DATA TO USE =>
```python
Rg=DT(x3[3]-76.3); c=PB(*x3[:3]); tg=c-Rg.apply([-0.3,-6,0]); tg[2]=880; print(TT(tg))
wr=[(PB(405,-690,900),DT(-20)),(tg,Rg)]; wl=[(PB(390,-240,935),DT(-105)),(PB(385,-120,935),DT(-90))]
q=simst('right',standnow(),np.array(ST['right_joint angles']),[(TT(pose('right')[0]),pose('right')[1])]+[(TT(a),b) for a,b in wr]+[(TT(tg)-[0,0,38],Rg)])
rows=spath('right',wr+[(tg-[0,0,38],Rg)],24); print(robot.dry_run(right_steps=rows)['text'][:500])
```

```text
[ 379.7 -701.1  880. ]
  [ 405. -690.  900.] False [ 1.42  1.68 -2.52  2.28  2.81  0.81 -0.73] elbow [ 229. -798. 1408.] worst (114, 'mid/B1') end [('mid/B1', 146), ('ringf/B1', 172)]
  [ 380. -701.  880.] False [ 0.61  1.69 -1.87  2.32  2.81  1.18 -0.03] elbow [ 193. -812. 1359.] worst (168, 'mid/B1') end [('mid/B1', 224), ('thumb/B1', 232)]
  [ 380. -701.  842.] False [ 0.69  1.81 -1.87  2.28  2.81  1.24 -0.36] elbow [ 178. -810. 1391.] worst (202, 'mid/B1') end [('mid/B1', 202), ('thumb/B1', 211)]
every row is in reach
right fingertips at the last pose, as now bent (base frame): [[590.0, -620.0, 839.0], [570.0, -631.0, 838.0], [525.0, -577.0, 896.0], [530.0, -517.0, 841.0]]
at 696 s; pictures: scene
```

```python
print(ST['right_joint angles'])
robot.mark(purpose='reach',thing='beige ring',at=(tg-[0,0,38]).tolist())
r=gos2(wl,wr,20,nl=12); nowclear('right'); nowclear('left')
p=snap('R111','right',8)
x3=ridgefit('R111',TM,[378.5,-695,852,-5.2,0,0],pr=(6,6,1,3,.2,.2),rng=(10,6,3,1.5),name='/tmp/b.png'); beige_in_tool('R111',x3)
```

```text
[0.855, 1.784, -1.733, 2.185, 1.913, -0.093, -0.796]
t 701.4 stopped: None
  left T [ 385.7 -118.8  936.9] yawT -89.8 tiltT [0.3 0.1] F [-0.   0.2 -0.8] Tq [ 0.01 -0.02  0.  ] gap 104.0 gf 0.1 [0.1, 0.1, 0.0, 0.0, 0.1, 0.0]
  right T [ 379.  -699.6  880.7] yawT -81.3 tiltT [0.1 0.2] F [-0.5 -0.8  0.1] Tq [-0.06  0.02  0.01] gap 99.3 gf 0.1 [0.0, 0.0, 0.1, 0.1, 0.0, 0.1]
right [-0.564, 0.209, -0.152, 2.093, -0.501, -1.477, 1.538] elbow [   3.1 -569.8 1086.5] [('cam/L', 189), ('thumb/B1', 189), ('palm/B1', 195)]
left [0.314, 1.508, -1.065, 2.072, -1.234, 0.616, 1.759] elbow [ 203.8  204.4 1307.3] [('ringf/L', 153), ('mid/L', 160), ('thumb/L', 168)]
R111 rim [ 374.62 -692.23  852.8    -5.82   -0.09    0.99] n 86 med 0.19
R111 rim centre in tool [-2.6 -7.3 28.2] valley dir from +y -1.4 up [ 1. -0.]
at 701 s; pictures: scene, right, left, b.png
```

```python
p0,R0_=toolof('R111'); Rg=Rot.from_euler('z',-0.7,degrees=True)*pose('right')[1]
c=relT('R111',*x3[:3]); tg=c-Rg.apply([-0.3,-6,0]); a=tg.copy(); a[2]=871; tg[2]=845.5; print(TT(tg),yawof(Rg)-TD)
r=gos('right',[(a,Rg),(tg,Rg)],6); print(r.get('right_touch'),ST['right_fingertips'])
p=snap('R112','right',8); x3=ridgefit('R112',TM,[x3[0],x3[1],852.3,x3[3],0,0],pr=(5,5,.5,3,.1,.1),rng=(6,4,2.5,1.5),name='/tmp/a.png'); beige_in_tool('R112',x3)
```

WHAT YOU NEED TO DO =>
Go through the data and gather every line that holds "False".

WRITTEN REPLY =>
  [ 405. -690.  900.] False [ 1.42  1.68 -2.52  2.28  2.81  0.81 -0.73] elbow [ 229. -798. 1408.] worst (114, 'mid/B1') end [('mid/B1', 146), ('ringf/B1', 172)]
  [ 380. -701.  880.] False [ 0.61  1.69 -1.87  2.32  2.81  1.18 -0.03] elbow [ 193. -812. 1359.] worst (168, 'mid/B1') end [('mid/B1', 224), ('thumb/B1', 232)]
  [ 380. -701.  842.] False [ 0.69  1.81 -1.87  2.28  2.81  1.24 -0.36] elbow [ 178. -810. 1391.] worst (202, 'mid/B1') end [('mid/B1', 202), ('thumb/B1', 211)]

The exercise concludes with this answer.